At this point, Naufeld claimed, Constable Volpatti “asked me to look at the evidence.” She “asked me to take a look inside the bag.” He then added, smiling slightly, “I had a peek into the bag” and saw a “sawed off shot gun.” Orris suggested that Naufeld must have separated from his witness to walk 10-15 feet over to the bag to which Volpatti had drawn his attention. “She had the bag in her hand,” Naufeld quickly added. I’m confused, said Orris, seemingly playing dumb. “Constable Volpatti comes over to you and says, ‘Look in the bag’.” Then Orris reminded Naufeld that he had just testified, minutes earlier when questioned by the Crown prosecutor, that he had looked into the bag containing the shot gun “and then went back towards Ms. Wayne.” Naufeld is then nailed down on a claim that Orris no doubt anticipated Constable Volpatti would contradict: “At all times, you where standing within a few feet of Ms. Wayne.” Constable Naufeld responded, “Correct”.

Constable Volpatti contradicts Constable Naufeld

Constable Volpatti, 30ish, white, tall, thin, came to court wearing a black leather sports jacket -- unlike Naufeld who wore his uniform -- with her wavy brown hair in a pony tail. She testified that when she arrived at the New Wings the night of the shootings, she saw five women standing in front of the hotel with police. She began a “safety pat down searches” of these women to make sure they had no weapons.

Behind two females, she spotted the black duffle bag on the sidewalk. She “pulled it to the side of the sidewalk” and unzipped it. She saw a 15 inch “sawed off shot gun” in the bag. Volpatti confirmed that she “looked in it while it was on the ground.”

Defence lawyer Orris: Did you pick it up at any point?
Volpatti: No, I did not.

Volpatti then confirmed that she had asked the women on the sidewalk who the bag belonged to – although she claimed, “I don’t recall raising my voice”, as had been suggested by Orris. She confirmed that the bag was in the “middle of the sidewalk” at this time.

Orris reviewed Volpatti’s testimony one more time: “You see the bag on the ground…pulled it away a couple of feet.” “Two or three feet,” Volpatti interjected. When Orris asked her if she had ever picked up the bag, she responded, “No”. Then he nailed this point down a second time:

Orris: So you never picked up the bag, never touched it again?
Volpatti: No.

So Volpatti didn’t move key evidence, the bag with the shot gun, ten to fifteen feet away for ‘Show & Tell’ with Naufeld, as he had testified. Or did she? Which one of these officers is lying?
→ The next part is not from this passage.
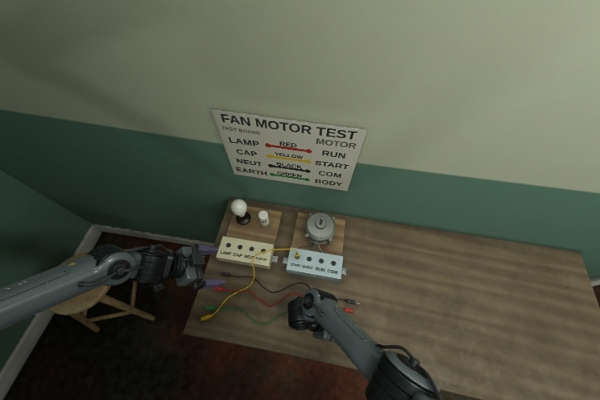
This lie is not a casual one. Both Naufeld and Volpatti were thoroughly questioned by Mr. Orris on the movement of the bag containing the shot gun. If either officer couldn’t remember something, they had ample opportunity to admit that – but one of them seems to have chosen instead to give false testimony under oath.

Orris is transparent about his strategy. He explained it in front of the jury on Monday: If he can show that a witness is lying about little things, it can be assumed that they could be lying about bigger things.